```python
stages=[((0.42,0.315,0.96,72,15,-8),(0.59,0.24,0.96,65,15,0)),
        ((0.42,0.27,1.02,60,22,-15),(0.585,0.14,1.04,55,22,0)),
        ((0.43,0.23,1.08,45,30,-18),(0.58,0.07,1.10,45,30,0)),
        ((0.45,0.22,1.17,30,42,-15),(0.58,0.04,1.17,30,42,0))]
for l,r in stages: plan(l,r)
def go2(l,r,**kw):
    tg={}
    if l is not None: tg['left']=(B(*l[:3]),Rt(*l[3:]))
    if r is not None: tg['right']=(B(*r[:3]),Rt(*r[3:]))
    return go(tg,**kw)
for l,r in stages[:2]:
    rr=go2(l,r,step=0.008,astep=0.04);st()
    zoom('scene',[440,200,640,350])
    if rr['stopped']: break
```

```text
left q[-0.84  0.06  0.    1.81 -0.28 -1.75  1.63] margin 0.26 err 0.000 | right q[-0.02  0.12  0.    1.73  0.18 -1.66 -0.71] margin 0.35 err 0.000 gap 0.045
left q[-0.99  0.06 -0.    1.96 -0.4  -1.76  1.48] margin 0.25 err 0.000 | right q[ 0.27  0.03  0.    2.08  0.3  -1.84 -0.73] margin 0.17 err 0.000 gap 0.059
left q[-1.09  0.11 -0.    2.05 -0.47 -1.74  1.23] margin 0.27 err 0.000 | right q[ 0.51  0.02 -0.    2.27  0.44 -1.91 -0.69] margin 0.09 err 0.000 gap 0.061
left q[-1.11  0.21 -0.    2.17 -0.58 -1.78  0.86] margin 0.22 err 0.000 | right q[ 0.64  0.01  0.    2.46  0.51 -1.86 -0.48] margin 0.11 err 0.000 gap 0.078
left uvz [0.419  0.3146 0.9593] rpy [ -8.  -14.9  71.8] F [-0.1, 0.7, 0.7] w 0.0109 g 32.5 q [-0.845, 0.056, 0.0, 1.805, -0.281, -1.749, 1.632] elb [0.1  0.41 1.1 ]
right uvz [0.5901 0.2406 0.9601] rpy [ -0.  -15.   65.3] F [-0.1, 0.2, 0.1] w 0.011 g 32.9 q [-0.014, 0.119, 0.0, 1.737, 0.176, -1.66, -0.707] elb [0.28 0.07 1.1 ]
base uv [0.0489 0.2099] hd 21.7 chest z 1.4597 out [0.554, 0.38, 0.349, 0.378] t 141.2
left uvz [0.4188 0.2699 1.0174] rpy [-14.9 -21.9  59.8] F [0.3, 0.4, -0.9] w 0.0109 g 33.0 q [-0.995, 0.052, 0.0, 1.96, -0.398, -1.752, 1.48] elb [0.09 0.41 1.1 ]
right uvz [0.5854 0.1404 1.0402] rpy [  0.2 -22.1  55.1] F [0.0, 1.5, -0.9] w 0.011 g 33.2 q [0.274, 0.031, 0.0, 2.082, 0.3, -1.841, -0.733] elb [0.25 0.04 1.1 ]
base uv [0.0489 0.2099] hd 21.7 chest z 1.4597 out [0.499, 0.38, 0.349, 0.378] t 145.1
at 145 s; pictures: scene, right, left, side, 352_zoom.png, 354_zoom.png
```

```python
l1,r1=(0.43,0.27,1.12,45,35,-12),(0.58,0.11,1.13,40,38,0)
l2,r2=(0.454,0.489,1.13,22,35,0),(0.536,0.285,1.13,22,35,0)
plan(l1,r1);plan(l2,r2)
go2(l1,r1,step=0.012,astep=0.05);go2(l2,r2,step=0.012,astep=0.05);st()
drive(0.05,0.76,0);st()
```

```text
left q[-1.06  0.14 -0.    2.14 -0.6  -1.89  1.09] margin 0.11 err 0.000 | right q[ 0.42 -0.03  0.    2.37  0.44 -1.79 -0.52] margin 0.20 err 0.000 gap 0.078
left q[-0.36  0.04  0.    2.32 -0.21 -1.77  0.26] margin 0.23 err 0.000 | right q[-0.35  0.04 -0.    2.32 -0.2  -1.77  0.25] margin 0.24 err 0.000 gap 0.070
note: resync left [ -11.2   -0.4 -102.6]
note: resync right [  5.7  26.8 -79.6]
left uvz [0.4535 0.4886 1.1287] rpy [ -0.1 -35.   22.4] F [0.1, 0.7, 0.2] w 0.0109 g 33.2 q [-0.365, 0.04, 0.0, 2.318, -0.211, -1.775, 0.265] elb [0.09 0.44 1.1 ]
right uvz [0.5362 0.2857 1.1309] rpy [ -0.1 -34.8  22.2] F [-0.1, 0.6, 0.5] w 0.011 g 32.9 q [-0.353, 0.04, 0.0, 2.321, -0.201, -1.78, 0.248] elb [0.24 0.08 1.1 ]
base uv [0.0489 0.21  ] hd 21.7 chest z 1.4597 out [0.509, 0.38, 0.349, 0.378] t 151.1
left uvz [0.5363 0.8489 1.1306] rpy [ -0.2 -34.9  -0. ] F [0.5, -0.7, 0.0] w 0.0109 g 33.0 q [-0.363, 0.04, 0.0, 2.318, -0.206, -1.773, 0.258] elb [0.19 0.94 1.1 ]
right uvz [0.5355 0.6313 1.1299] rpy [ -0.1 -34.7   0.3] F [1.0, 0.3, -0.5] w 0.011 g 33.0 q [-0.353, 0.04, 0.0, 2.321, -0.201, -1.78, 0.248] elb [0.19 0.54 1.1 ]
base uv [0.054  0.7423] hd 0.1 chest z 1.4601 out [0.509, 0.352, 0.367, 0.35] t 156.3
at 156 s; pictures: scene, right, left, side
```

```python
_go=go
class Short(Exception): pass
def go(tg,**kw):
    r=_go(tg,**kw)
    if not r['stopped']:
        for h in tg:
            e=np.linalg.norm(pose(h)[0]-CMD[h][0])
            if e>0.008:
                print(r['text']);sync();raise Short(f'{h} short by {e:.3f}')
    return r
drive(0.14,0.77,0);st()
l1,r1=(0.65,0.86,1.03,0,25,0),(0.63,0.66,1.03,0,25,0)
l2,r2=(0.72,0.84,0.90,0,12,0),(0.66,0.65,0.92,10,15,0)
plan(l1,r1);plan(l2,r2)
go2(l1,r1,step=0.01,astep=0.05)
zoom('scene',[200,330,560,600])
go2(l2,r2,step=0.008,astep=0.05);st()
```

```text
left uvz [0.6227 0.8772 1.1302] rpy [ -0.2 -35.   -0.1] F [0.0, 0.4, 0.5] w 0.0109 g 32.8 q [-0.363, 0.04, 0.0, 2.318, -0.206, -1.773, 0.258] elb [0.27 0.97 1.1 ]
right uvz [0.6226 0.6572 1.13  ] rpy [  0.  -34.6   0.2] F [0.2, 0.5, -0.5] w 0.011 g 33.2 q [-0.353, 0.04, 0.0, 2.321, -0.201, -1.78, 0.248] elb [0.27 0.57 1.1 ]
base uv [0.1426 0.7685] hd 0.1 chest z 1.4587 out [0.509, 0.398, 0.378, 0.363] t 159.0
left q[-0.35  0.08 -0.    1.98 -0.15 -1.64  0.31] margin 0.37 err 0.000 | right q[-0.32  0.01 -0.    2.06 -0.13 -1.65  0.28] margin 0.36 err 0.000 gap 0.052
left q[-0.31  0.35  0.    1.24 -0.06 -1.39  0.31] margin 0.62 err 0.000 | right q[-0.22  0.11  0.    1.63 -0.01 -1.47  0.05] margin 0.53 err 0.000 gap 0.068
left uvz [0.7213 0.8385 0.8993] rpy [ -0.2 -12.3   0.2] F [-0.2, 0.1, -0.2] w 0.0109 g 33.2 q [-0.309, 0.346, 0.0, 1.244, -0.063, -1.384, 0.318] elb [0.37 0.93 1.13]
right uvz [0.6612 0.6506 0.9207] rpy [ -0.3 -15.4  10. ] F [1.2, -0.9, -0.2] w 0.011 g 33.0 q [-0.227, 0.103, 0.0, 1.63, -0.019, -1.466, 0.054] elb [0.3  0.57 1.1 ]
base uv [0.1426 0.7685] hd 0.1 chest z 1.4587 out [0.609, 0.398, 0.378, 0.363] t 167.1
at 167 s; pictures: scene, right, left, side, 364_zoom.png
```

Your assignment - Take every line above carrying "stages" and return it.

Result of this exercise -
stages=[((0.42,0.315,0.96,72,15,-8),(0.59,0.24,0.96,65,15,0)),
for l,r in stages: plan(l,r)
for l,r in stages[:2]:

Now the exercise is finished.